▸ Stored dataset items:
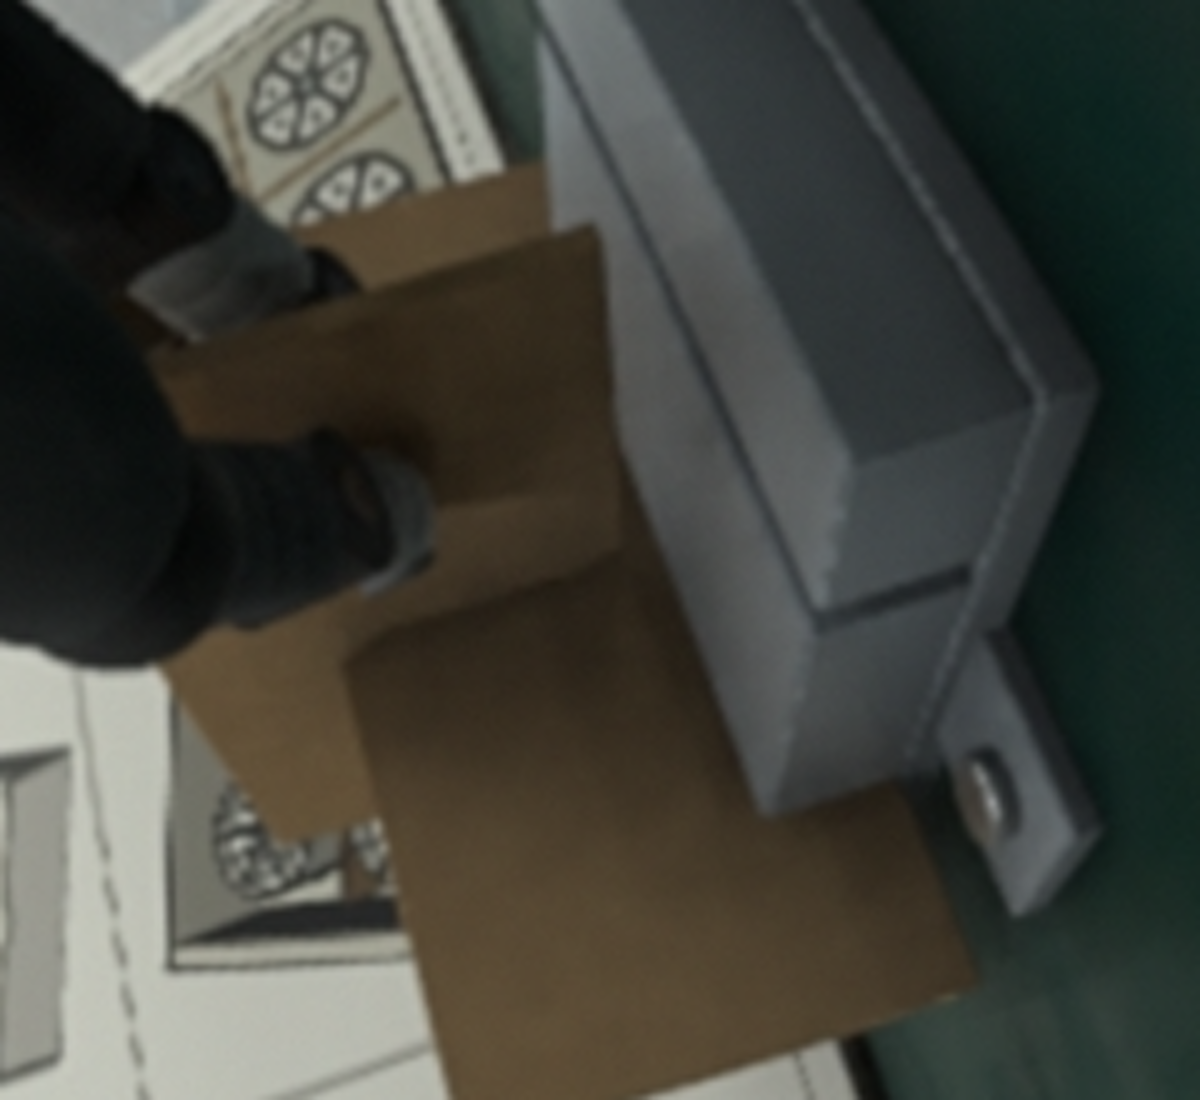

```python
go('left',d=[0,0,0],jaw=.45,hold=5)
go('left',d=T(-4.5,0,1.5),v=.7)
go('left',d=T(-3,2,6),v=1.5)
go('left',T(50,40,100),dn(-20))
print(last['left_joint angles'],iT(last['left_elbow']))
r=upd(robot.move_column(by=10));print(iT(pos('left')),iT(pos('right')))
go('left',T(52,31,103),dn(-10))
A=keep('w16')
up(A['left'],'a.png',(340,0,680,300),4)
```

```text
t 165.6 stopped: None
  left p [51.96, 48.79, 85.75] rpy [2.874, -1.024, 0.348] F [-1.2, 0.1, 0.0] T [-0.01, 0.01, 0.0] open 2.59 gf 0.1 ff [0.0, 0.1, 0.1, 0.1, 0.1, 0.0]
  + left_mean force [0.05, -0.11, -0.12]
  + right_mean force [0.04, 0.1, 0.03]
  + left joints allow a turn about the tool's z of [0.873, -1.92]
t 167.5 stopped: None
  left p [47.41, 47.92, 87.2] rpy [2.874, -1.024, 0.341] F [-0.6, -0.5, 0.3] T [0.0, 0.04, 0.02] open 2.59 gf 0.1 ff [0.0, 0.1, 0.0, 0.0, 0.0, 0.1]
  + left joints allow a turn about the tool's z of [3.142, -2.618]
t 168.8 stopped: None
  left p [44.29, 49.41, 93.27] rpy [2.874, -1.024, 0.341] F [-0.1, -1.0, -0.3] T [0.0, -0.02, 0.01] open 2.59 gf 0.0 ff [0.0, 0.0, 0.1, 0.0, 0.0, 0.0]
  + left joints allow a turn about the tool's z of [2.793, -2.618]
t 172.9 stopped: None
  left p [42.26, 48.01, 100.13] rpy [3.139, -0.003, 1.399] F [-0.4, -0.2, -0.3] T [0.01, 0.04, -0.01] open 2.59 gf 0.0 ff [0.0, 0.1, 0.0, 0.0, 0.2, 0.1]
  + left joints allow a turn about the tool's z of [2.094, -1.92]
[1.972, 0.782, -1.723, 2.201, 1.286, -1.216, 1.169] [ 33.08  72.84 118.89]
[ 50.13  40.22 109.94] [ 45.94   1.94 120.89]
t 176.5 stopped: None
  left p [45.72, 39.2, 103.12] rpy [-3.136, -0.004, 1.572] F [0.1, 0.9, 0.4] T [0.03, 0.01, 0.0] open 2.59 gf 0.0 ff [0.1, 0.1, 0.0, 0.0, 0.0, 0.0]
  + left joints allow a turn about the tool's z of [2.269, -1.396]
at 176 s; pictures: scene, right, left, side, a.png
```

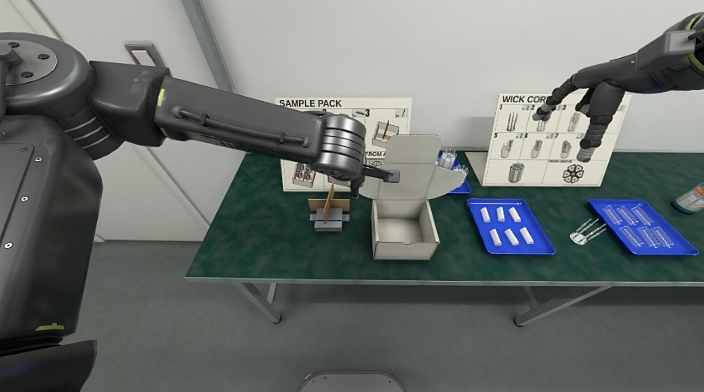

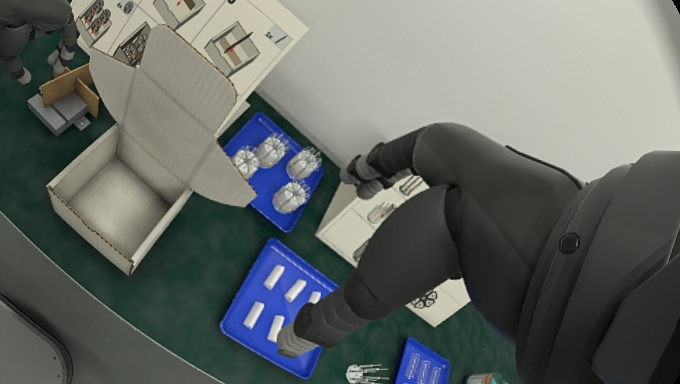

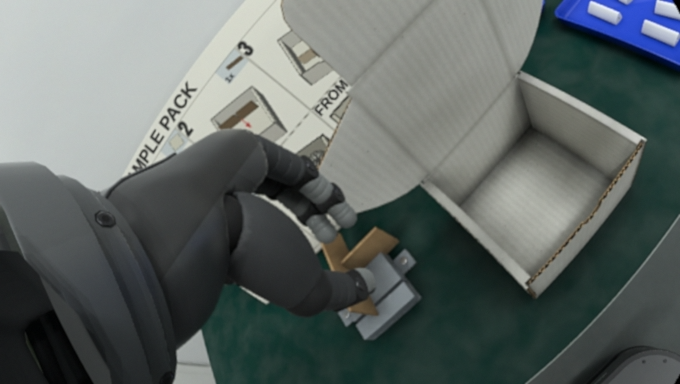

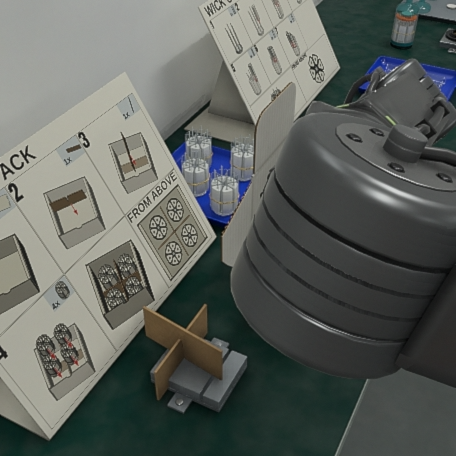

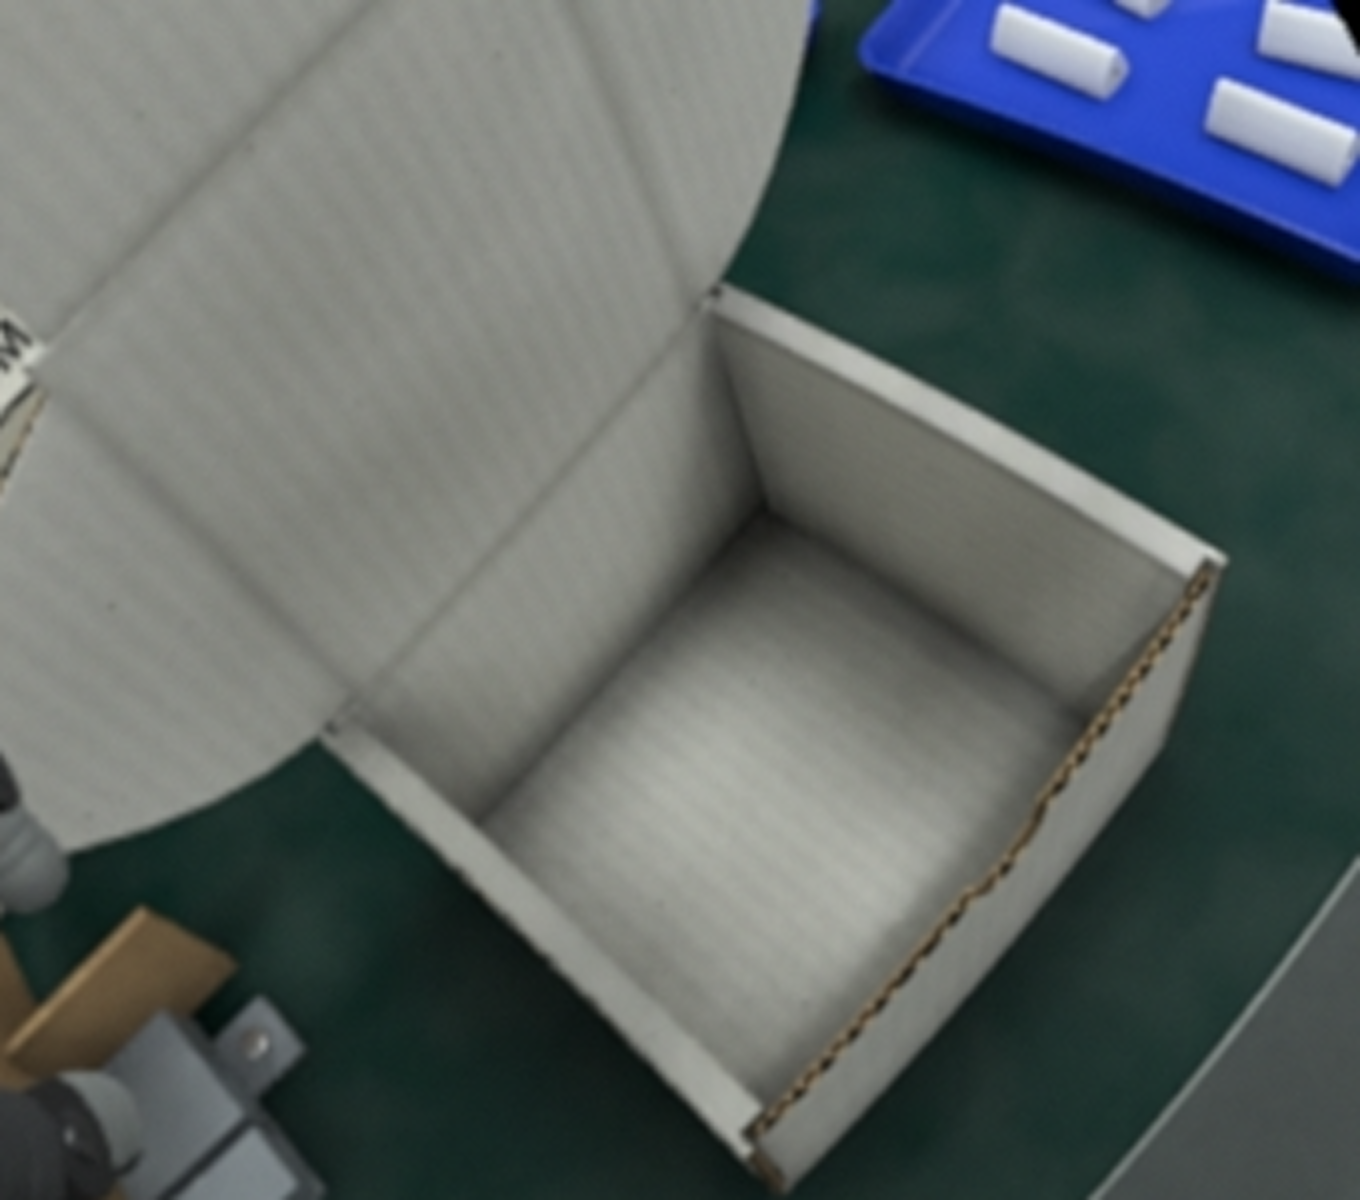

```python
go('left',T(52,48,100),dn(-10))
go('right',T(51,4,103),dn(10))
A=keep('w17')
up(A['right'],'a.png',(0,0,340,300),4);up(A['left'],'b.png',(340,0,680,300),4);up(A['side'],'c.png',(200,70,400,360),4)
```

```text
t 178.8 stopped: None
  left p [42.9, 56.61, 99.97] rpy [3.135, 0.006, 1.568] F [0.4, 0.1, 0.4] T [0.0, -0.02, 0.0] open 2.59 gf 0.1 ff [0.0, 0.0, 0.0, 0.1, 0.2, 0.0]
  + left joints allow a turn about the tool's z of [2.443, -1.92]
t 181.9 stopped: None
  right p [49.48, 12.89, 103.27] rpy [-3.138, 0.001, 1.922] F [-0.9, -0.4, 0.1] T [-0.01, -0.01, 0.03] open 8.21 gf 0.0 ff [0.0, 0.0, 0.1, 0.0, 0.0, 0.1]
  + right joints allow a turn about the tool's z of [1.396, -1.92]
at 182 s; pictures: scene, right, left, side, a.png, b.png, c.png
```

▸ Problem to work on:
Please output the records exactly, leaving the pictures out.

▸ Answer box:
```python
go('left',d=[0,0,0],jaw=.45,hold=5)
go('left',d=T(-4.5,0,1.5),v=.7)
go('left',d=T(-3,2,6),v=1.5)
go('left',T(50,40,100),dn(-20))
print(last['left_joint angles'],iT(last['left_elbow']))
r=upd(robot.move_column(by=10));print(iT(pos('left')),iT(pos('right')))
go('left',T(52,31,103),dn(-10))
A=keep('w16')
up(A['left'],'a.png',(340,0,680,300),4)
```

```text
t 165.6 stopped: None
  left p [51.96, 48.79, 85.75] rpy [2.874, -1.024, 0.348] F [-1.2, 0.1, 0.0] T [-0.01, 0.01, 0.0] open 2.59 gf 0.1 ff [0.0, 0.1, 0.1, 0.1, 0.1, 0.0]
  + left_mean force [0.05, -0.11, -0.12]
  + right_mean force [0.04, 0.1, 0.03]
  + left joints allow a turn about the tool's z of [0.873, -1.92]
t 167.5 stopped: None
  left p [47.41, 47.92, 87.2] rpy [2.874, -1.024, 0.341] F [-0.6, -0.5, 0.3] T [0.0, 0.04, 0.02] open 2.59 gf 0.1 ff [0.0, 0.1, 0.0, 0.0, 0.0, 0.1]
  + left joints allow a turn about the tool's z of [3.142, -2.618]
t 168.8 stopped: None
  left p [44.29, 49.41, 93.27] rpy [2.874, -1.024, 0.341] F [-0.1, -1.0, -0.3] T [0.0, -0.02, 0.01] open 2.59 gf 0.0 ff [0.0, 0.0, 0.1, 0.0, 0.0, 0.0]
  + left joints allow a turn about the tool's z of [2.793, -2.618]
t 172.9 stopped: None
  left p [42.26, 48.01, 100.13] rpy [3.139, -0.003, 1.399] F [-0.4, -0.2, -0.3] T [0.01, 0.04, -0.01] open 2.59 gf 0.0 ff [0.0, 0.1, 0.0, 0.0, 0.2, 0.1]
  + left joints allow a turn about the tool's z of [2.094, -1.92]
[1.972, 0.782, -1.723, 2.201, 1.286, -1.216, 1.169] [ 33.08  72.84 118.89]
[ 50.13  40.22 109.94] [ 45.94   1.94 120.89]
t 176.5 stopped: None
  left p [45.72, 39.2, 103.12] rpy [-3.136, -0.004, 1.572] F [0.1, 0.9, 0.4] T [0.03, 0.01, 0.0] open 2.59 gf 0.0 ff [0.1, 0.1, 0.0, 0.0, 0.0, 0.0]
  + left joints allow a turn about the tool's z of [2.269, -1.396]
at 176 s; pictures: scene, right, left, side, a.png
```






```python
go('left',T(52,48,100),dn(-10))
go('right',T(51,4,103),dn(10))
A=keep('w17')
up(A['right'],'a.png',(0,0,340,300),4);up(A['left'],'b.png',(340,0,680,300),4);up(A['side'],'c.png',(200,70,400,360),4)
```

```text
t 178.8 stopped: None
  left p [42.9, 56.61, 99.97] rpy [3.135, 0.006, 1.568] F [0.4, 0.1, 0.4] T [0.0, -0.02, 0.0] open 2.59 gf 0.1 ff [0.0, 0.0, 0.0, 0.1, 0.2, 0.0]
  + left joints allow a turn about the tool's z of [2.443, -1.92]
t 181.9 stopped: None
  right p [49.48, 12.89, 103.27] rpy [-3.138, 0.001, 1.922] F [-0.9, -0.4, 0.1] T [-0.01, -0.01, 0.03] open 8.21 gf 0.0 ff [0.0, 0.0, 0.1, 0.0, 0.0, 0.1]
  + right joints allow a turn about the tool's z of [1.396, -1.92]
at 182 s; pictures: scene, right, left, side, a.png, b.png, c.png
```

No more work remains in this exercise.